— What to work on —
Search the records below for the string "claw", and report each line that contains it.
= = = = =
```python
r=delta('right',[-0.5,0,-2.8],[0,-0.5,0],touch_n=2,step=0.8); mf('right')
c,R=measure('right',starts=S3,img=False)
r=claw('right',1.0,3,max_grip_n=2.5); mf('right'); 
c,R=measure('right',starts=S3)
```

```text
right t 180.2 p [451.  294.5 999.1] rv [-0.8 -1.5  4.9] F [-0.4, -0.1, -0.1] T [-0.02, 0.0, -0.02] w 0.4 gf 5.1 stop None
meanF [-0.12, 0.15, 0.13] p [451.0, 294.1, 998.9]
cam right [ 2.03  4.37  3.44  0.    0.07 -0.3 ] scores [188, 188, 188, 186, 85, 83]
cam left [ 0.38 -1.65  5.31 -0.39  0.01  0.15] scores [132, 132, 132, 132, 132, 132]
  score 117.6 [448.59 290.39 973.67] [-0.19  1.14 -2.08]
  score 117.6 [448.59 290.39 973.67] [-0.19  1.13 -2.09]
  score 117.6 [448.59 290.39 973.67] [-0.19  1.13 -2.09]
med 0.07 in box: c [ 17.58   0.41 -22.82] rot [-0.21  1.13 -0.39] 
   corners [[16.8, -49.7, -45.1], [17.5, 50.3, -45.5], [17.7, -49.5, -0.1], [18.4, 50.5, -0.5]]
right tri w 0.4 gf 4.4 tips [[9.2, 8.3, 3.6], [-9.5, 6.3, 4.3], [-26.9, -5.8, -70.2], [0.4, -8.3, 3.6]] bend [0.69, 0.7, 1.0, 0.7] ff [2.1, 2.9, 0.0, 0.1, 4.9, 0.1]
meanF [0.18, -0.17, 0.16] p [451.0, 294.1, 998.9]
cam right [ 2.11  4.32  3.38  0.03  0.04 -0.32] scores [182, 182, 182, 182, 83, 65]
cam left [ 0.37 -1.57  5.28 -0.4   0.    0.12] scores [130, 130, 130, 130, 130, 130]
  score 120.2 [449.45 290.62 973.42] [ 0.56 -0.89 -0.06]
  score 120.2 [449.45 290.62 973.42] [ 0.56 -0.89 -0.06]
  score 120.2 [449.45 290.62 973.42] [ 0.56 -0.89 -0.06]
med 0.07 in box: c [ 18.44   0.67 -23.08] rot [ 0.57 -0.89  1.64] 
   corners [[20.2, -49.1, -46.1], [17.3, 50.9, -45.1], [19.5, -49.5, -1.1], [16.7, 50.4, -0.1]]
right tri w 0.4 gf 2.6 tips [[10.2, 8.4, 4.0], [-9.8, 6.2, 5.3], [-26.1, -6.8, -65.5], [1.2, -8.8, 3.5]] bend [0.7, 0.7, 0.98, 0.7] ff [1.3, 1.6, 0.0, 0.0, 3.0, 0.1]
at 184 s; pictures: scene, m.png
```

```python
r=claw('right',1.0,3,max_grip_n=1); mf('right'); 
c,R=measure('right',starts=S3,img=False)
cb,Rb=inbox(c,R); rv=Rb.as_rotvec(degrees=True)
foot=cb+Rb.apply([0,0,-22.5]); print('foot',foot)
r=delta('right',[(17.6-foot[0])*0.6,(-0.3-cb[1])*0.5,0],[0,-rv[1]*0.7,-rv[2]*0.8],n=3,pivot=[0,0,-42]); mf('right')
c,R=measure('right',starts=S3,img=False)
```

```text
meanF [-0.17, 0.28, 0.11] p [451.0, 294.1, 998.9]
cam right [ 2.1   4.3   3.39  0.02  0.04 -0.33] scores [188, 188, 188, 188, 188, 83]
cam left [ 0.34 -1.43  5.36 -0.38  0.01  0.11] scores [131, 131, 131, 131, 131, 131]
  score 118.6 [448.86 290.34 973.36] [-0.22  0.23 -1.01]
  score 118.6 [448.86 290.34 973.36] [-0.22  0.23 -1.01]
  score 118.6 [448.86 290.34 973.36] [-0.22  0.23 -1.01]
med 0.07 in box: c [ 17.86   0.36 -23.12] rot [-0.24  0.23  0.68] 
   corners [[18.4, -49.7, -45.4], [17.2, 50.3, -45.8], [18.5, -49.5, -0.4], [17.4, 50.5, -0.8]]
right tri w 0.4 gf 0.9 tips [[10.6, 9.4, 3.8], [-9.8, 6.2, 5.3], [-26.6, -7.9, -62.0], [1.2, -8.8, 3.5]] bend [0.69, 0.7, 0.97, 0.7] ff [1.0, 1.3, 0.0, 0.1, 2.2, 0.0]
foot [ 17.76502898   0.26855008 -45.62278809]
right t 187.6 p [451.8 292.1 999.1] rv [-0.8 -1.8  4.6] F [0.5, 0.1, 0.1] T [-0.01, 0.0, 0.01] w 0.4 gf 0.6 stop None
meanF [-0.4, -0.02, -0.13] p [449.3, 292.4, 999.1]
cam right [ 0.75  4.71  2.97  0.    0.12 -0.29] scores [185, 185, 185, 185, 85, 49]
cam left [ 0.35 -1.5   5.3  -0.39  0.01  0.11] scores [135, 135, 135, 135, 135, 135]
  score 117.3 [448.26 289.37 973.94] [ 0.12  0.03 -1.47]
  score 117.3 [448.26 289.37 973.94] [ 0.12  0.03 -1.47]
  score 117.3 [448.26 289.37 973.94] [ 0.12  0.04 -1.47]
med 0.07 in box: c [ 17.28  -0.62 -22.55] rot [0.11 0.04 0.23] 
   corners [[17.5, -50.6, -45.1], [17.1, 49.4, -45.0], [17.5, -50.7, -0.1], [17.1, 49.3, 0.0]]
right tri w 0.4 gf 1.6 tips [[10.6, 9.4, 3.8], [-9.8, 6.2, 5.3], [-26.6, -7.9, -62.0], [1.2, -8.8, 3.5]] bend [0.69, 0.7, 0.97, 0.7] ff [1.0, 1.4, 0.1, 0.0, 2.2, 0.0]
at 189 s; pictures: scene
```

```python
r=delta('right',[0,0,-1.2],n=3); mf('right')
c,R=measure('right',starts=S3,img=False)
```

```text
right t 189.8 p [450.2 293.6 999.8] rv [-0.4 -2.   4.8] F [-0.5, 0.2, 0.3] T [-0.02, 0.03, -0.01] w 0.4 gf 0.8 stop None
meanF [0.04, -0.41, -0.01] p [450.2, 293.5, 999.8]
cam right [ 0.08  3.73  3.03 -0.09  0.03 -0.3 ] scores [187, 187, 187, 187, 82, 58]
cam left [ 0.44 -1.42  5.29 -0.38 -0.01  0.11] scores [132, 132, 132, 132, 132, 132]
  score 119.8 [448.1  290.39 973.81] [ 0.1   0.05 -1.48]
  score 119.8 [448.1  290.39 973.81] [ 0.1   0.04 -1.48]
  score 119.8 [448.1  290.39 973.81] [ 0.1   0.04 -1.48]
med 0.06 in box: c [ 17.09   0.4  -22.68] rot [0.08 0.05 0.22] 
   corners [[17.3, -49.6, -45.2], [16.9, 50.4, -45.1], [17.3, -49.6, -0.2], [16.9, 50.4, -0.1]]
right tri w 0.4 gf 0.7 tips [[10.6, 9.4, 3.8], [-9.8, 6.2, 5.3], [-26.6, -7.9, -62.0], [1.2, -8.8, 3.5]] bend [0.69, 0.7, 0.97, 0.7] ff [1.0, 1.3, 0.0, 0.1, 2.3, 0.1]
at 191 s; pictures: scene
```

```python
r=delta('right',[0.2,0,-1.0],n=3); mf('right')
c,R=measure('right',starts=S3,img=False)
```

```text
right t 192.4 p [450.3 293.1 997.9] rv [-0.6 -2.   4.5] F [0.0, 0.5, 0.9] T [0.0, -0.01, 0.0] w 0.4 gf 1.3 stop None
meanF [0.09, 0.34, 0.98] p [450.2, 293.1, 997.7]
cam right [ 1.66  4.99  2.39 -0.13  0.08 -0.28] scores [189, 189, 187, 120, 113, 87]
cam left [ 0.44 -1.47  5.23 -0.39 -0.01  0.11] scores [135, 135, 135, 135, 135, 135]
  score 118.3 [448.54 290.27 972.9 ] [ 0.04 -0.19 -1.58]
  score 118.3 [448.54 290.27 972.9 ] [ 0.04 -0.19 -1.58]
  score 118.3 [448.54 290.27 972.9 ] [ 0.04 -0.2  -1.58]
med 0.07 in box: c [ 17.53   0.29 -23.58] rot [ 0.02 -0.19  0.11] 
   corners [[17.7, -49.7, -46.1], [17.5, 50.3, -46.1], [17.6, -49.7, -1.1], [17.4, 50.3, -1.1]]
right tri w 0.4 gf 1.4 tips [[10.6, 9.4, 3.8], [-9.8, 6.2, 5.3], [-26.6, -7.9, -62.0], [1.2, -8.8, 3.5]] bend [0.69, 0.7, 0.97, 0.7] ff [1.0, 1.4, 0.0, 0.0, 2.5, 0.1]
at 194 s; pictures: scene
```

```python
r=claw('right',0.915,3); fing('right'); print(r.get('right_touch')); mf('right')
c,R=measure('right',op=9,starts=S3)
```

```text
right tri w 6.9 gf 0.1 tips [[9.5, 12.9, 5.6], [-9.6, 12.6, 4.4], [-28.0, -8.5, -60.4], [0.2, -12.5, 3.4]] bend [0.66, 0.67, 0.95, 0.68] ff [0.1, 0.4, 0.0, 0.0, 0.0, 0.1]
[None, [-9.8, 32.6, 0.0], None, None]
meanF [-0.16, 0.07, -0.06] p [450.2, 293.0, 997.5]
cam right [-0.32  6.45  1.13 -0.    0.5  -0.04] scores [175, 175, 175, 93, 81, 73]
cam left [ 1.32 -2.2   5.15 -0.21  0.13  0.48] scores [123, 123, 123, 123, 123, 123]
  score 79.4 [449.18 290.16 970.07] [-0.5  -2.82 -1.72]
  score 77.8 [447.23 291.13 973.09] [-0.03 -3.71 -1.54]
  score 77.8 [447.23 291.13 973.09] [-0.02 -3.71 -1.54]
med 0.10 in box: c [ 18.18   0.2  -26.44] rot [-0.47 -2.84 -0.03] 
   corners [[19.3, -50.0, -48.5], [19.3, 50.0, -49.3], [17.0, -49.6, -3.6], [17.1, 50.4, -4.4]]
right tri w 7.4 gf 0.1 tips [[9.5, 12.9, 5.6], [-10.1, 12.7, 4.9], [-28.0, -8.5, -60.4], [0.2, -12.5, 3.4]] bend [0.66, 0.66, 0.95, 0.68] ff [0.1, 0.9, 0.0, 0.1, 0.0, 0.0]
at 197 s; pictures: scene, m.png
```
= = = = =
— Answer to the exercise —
r=claw('right',1.0,3,max_grip_n=2.5); mf('right'); 
r=claw('right',1.0,3,max_grip_n=1); mf('right'); 
r=claw('right',0.915,3); fing('right'); print(r.get('right_touch')); mf('right')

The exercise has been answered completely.